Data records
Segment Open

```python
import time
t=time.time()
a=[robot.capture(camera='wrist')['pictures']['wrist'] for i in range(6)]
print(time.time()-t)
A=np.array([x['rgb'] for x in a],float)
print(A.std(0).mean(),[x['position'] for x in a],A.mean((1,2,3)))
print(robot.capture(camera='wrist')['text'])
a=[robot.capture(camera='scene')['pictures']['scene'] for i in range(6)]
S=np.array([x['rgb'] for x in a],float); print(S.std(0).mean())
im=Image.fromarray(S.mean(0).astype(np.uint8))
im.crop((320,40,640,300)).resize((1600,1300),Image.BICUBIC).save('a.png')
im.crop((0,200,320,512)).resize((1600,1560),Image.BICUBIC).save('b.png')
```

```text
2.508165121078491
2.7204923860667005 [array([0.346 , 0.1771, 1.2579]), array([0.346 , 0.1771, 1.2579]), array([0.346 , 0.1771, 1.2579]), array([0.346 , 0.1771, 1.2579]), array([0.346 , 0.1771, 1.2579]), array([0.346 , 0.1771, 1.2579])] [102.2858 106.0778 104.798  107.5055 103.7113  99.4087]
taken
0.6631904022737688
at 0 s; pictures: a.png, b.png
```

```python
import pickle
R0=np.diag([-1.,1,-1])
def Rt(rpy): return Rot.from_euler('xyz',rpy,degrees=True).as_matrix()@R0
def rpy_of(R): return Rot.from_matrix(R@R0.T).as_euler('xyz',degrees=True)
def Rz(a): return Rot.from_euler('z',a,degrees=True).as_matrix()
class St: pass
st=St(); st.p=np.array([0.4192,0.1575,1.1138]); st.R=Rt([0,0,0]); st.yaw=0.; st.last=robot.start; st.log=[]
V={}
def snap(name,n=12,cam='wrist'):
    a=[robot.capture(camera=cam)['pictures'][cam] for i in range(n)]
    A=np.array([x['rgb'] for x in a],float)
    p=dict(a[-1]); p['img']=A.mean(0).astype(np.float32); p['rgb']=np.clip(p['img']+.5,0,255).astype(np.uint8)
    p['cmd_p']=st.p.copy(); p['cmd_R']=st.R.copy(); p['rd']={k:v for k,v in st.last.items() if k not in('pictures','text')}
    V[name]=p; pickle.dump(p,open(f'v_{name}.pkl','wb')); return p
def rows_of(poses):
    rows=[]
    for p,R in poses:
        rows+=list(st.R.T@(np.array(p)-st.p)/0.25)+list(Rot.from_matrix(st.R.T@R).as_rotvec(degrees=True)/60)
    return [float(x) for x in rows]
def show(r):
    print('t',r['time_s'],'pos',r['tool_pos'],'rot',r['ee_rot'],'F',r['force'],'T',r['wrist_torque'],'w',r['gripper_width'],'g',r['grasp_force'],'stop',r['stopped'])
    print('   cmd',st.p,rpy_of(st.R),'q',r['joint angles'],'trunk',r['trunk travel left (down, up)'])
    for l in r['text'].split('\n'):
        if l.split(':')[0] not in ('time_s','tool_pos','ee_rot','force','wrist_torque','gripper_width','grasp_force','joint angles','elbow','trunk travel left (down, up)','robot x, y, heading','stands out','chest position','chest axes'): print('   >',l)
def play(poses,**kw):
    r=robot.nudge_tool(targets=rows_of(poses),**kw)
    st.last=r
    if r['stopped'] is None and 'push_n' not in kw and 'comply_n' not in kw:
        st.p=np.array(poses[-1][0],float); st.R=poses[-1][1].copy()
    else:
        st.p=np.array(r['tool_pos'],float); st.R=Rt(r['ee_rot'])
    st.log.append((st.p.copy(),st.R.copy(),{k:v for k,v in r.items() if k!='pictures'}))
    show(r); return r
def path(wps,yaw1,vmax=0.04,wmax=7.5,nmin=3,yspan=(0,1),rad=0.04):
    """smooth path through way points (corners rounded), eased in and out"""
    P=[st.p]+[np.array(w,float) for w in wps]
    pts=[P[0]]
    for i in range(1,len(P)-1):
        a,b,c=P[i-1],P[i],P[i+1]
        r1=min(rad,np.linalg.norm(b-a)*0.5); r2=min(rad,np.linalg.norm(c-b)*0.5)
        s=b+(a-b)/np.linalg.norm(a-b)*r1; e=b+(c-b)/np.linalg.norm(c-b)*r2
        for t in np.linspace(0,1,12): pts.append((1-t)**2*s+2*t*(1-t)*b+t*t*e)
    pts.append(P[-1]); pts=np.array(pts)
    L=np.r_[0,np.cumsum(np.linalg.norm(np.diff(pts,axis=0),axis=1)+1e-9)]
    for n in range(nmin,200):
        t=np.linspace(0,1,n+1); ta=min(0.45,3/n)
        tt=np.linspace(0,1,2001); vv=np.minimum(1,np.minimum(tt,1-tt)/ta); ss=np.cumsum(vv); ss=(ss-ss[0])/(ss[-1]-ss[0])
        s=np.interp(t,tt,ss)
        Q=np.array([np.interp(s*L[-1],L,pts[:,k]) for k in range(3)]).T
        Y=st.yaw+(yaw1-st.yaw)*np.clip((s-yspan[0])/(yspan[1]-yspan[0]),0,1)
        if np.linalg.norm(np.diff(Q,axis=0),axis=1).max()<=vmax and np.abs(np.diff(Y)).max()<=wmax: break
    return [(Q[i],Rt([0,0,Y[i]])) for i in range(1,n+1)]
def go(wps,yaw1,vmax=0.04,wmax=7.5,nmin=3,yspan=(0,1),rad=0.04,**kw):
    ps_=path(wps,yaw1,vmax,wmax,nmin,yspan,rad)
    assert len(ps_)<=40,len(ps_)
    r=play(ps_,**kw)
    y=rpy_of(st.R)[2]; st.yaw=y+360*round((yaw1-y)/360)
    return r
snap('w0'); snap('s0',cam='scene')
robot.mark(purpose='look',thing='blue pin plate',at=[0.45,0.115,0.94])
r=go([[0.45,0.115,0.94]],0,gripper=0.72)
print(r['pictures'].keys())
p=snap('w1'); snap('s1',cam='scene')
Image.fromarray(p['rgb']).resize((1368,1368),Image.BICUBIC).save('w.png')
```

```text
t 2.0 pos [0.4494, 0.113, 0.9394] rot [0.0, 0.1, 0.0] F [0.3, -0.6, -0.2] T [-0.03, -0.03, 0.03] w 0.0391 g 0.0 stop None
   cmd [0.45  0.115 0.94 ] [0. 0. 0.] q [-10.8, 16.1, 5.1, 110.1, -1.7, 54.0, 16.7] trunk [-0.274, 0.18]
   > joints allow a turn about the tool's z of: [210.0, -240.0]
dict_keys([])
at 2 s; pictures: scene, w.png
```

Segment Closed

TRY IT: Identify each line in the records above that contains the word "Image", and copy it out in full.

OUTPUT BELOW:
im=Image.fromarray(S.mean(0).astype(np.uint8))
im.crop((320,40,640,300)).resize((1600,1300),Image.BICUBIC).save('a.png')
im.crop((0,200,320,512)).resize((1600,1560),Image.BICUBIC).save('b.png')
Image.fromarray(p['rgb']).resize((1368,1368),Image.BICUBIC).save('w.png')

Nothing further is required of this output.